My friend Janet looked out of my living room window. ‘Who is that?’ she asked.
I went to look. ‘He lives here,’ I said.
‘He lives here...in Bridge Street?’ Janet asked.
‘Yes,’ I said. ‘At number three, next door to me. He’s my new neighbour.’
Janet smiled. ‘He’s very tall,’ she said. ‘And I like his black hair.’
‘Janet,’ I said. ‘Come away from the window.’ I didn’t want my new neighbour to see us.
She turned to me.
‘It’s OK,’ she said. ‘I’m just looking. I don’t want a new man. I’ve got David.’
David is Janet’s boyfriend.
‘I’m only thinking of you,’ she said. ‘You need a new boyfriend. What’s your neighbour’s job?’ she asked me.
‘I don’t know,’ I said.
‘Well, how old is he?’
I looked at her. ‘I don’t know, Janet,’ I said.
‘Has he got a girlfriend?’
‘Janet,’ I said. ‘I don’t know anything about him. I saw him yesterday and we said “hello”. That’s all.’

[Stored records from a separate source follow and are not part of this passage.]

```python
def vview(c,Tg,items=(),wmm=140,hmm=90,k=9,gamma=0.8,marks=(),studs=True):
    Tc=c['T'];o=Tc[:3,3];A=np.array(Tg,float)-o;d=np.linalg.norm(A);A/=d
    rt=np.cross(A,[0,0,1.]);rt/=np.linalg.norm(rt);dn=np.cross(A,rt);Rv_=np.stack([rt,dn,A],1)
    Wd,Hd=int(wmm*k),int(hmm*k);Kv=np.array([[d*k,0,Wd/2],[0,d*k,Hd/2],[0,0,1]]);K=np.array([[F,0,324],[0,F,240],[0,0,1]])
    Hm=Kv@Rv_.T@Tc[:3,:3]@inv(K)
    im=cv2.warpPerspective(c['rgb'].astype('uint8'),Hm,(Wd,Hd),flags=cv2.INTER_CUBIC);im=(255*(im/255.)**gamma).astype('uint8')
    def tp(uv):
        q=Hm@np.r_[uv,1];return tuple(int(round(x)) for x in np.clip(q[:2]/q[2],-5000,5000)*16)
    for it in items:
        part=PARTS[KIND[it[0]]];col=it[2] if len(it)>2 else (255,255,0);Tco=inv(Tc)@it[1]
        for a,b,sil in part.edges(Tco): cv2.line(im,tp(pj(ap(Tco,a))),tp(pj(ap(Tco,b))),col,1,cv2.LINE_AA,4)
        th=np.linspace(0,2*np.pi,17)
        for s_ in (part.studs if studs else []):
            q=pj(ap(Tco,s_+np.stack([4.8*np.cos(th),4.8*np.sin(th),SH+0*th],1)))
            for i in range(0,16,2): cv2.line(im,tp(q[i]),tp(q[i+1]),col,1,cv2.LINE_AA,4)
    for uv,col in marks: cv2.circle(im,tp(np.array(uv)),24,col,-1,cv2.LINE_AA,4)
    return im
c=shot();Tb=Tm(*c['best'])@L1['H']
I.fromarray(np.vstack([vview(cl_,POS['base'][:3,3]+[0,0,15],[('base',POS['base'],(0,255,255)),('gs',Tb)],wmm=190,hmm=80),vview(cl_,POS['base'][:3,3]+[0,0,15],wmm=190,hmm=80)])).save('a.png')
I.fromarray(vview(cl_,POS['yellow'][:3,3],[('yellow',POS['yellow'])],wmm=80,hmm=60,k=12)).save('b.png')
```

Janet always wanted me to go out and meet new men.
‘You need to go out, Stella,’ she often told me. ‘You need to meet new people. New men.’
But I didn’t want to meet new men, and I didn’t want a boyfriend. I knew boyfriends didn’t always make you happy. My last boyfriend, James, didn’t
make me happy.
Janet looked at me. ‘You’re thinking about James,’ she said. Janet often knows what I’m thinking. ‘Don’t think about him,’ she said. ‘He wasn’t any good for you. But you mustn’t think all men are bad. Your neighbour looks nice.’
‘Stop talking about him!’ I told her. And we laughed.
Janet left my house at about six o’clock, and I went up to change for my tennis class. My neighbor was out in his garden. It was August and there were lots of flowers in all the gardens. The flowers in the garden at number three were yellow, red, orange and pink. Happy colours. But my neighbour didn’t look happy.
‘You’re sad,’ I thought as I looked down at him.
‘Why? Why are you sad?’ Then he looked up, and I came away from the window quickly.
I saw my neighbour again the next morning, in the street. He looked tired.
‘Hello,’ I said. ‘It’s a beautiful day.’
‘Yes,’ he said. ‘It’s hot again. Too hot for work.’ Then he smiled at me. ‘My name’s Tony,’ he said. ‘Tony Bryant.’
I took his hand. ‘Hello, Tony,’ I said. ‘I’m Stella. Stella Greenwood.’
‘Good to meet you, Stella,’ he said.
I didn’t see Tony the next day, or the day after that. Then, on the Friday morning I heard him on the phone next door. The houses in Bridge Street are small and you can sometimes hear people speaking. And I heard everything that Tony Bryant said that morning. He was very angry.
‘You can’t do this, Kathy!’ he said. ‘You can’t do this to me again! I want to see her. Please, Kathy. Don’t do this!’
I sat at my breakfast table and listened.